ConsenSys: How High Yielding DeFi Opportunities can Threaten Ethereum 2.0

BlocDesk ConsenSys: How High Yielding DeFi Opportunities can Threaten Ethereum 2.0 Ethereum DeFi

Ethereum 2.0 Phase 0 is slated to launch later this year. However, ConsenSys says DeFi might affect ETH staking functionality which will be enabled during Phase 0.

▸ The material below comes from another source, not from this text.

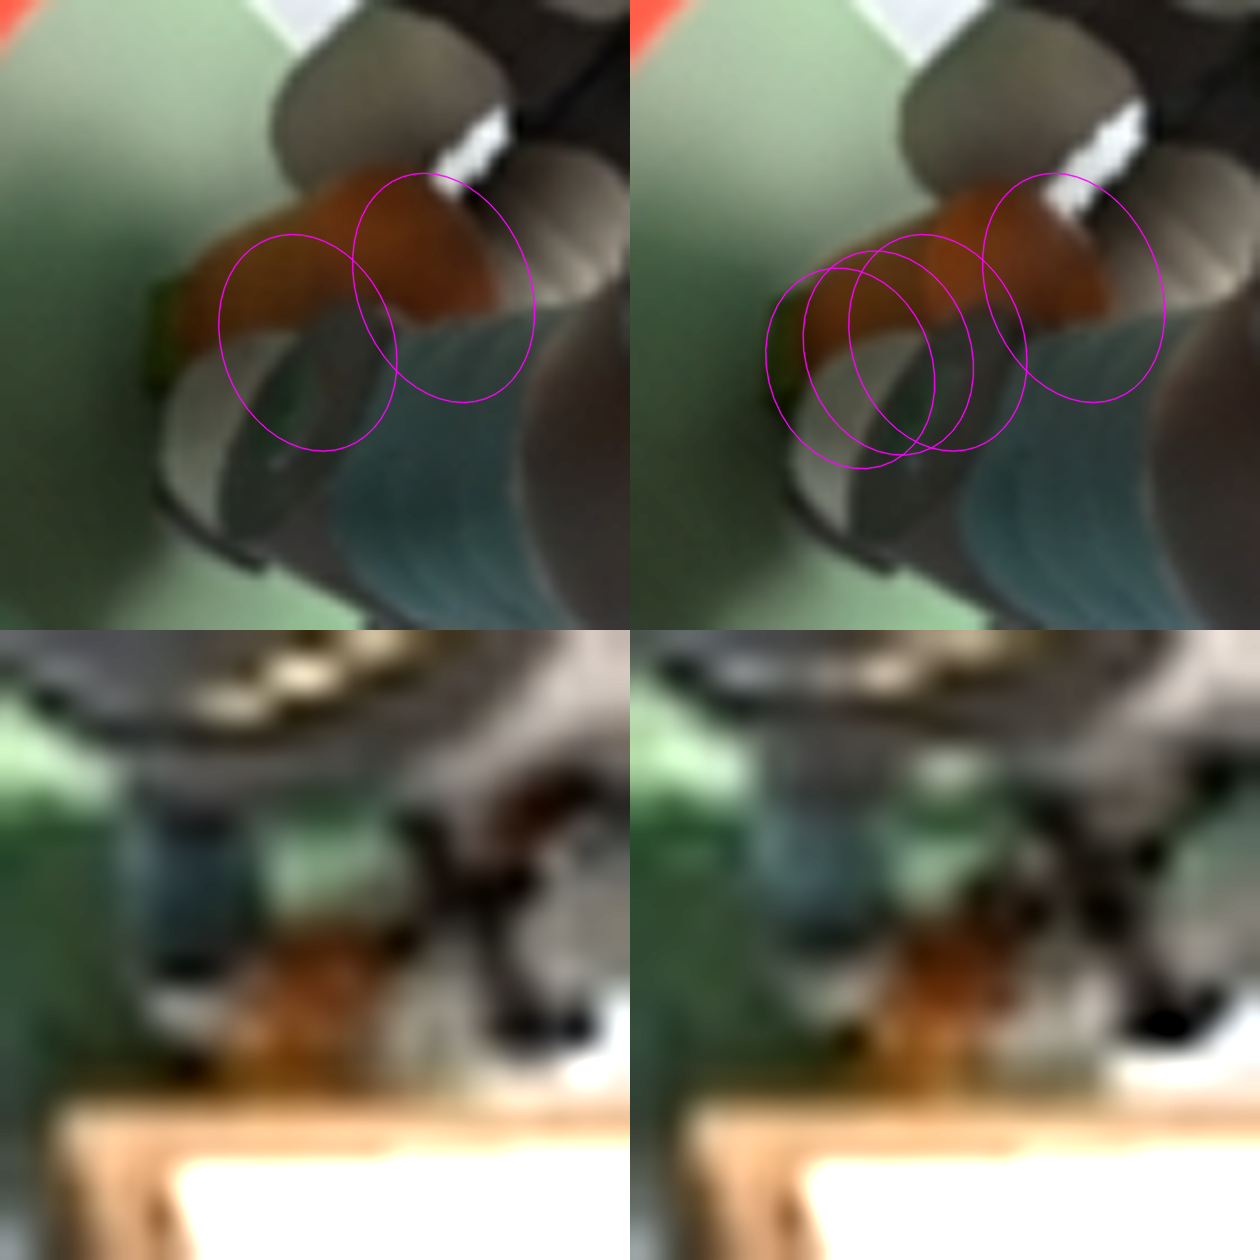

Unarguably, the decentralized finance market provides another investment opportunity for Ethereum investors on a whole new level. Rather than trading or hodling Ether (ETH), investors now lock their cryptocurrencies on high-yield DeFi protocols for massive returns. The rise of these profit-milking opportunities divides the attention on the cryptocurrency market. More and more crypto investors have begun flocking to DeFi.

This resulted in congestion on Ethereum, which is the root network powering the decentralized finance market. The congestion on the network raises the need to accelerate the long-planned Ethereum 2.0, the major upgrade to Ethereum. Eth2 introduces the switch from Proof-of-Work (PoW) to a Proof-of-Stake (PoS) model. As such, holders canstake their cryptocurrencies (ETH) to help secure the network.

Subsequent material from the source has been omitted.